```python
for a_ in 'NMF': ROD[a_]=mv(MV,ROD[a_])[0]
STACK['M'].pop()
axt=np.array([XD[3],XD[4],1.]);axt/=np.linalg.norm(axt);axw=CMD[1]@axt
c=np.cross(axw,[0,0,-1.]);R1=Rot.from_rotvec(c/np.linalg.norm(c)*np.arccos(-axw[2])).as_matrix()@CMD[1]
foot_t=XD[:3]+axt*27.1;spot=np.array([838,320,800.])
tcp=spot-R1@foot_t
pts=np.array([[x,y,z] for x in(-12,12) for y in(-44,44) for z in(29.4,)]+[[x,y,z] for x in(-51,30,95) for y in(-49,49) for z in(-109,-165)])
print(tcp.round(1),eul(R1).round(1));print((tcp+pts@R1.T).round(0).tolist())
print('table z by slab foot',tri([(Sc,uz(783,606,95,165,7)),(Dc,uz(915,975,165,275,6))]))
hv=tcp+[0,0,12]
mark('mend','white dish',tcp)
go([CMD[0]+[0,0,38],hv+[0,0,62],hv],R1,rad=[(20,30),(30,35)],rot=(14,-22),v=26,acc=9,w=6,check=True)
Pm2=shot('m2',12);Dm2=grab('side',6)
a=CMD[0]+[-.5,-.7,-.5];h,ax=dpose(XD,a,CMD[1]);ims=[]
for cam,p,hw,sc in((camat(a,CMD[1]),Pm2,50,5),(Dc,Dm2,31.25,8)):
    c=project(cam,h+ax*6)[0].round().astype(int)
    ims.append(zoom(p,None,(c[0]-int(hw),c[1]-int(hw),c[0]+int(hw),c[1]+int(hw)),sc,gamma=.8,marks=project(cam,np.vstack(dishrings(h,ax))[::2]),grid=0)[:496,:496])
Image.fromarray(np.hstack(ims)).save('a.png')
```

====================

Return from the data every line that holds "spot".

foot_t=XD[:3]+axt*27.1;spot=np.array([838,320,800.])
tcp=spot-R1@foot_t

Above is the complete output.